Тут драма прерывается комедийной вставкой: Нюхач проделывает то, что в мои мальчишеские годы называлось «прыск носом». Он ахает, втягивая воздух – как раз когда у него полон рот каберне-совиньона; большая часть вина разбрызгивается по столу, но часть вылетает через ноздри, причем достаточная, чтобы он взвыл от боли. Ему на помощь кидаются два официанта. Пока Эсме со сдержанным достоинством промакивает платье салфеткой, официанты хлопают Нюхача по спине и предлагают ему стакан воды, но без особого успеха. Он продолжает кашлять и сморкаться, отчего носу становится еще больнее. Нюхач из тех, кто высмаркивает по одной ноздре за раз – «пуф-пуфти-пуф», вот и сейчас он поступает так же, и вытирает глаза, из которых струятся слезы, и пытается извиняться, при этом тихо подвизгивая от боли. Он успокаивается не сразу. Метрдотель прибегает со стопкой коньяка и настаивает, чтобы Нюхач выпил ее чрезвычайно осторожно, маленькими глотками. Приносят чистую скатерть и ловко стелют ее на стол вместо забрызганной. Наконец официанты и прочая обслуга удаляются, другие посетители ресторана перестают пялиться, и наша пара снова может вести приватный разговор.
– Что ты сказала?!
– Я сказала, что беременна.
– Но… но…
– Да, я знаю. Наверно, я не очень регулярно принимала таблетки. Эти ежедневные обязанности очень утомляют. Ну и вот.
– И вот мы приплыли.
– Я приплыла.
– О, я тоже. Mea culpa, mea culpa, mea maxima culpa! – Нюхач колотит себя в грудь, как католический священник у алтаря.
– Заткнись, я тебя умоляю! Не устраивай еще одну сцену.
– Но я тут тоже замешан.
– Нет, Ал. Не ты.
– Эсме, что ты говоришь? А кто же это может быть?
– Мой муж, кто же еще.
– Ты сидишь тут и так спокойно говоришь мне, что пока мы… ты и я… пока мы были любовниками, ты позволяла Гилу…

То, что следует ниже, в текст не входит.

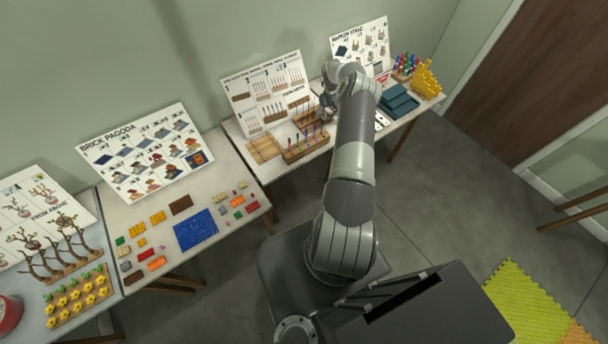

– Разумеется, позволяла! Неужели ты думаешь, что ради тебя я бы включила его в «список индейцев»? [72] «Список индейцев» – официальный список хронических и буйных алкоголиков, которым запрещалось покупать и хранить спиртное. Велся в 1930–1990 гг. Комиссией провинции Онтарио по контролю спиртного – официальным органом, контролирующим распространение и продажу алкогольных напитков. В Онтарио долгое время существовала квазимонополия на продажу спиртного (кроме пива) – этим занимались только магазины официальной сети, принадлежащей провинции (если не считать небольшого количества независимых магазинов, в основном при винодельческих хозяйствах либо при продуктовых супермаркетах). Лишь в последние годы ситуация изменилась: супермаркетам разрешили продавать алкоголь в общем зале вместе с продуктами питания.
Я была очень привязана к Гилу.
Ох, Эсме, ты не знаешь, какое счастье для меня – услышать эти слова! Моя милая, милая жена, как я тебя сейчас люблю! И… и Анна, и Элизабет, и Дженет, и Мальвина, и Родри – да, и Макомиши, наверно, тоже, – будут в каком-то смысле продолжать жить. Я вижу преемственность жизни, как не видел, когда сам был ее частью.